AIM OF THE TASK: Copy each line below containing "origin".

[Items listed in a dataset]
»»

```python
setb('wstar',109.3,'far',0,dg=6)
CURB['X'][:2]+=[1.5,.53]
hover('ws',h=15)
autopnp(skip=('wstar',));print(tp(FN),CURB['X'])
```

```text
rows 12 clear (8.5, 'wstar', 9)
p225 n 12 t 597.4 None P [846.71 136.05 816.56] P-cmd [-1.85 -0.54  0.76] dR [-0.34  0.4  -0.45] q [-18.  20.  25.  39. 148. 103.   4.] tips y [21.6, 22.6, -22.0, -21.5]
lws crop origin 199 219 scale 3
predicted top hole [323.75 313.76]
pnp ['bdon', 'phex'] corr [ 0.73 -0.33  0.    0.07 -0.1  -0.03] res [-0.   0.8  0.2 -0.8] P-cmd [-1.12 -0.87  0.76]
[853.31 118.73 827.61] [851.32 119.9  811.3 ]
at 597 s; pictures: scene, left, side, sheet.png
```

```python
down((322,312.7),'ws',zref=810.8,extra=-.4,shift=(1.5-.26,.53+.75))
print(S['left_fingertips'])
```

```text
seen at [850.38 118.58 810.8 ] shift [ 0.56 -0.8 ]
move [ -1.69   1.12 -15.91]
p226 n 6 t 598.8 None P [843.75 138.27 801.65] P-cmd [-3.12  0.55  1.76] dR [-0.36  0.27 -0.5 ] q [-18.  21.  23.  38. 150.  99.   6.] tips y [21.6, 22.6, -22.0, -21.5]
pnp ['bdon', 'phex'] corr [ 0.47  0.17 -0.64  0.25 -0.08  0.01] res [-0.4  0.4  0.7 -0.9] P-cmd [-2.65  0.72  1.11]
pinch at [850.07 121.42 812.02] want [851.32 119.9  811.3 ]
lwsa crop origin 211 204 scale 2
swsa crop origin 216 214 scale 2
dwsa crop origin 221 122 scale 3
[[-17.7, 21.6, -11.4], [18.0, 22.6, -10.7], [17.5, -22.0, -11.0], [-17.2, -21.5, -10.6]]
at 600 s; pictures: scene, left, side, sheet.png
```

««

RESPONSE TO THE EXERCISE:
lws crop origin 199 219 scale 3
lwsa crop origin 211 204 scale 2
swsa crop origin 216 214 scale 2
dwsa crop origin 221 122 scale 3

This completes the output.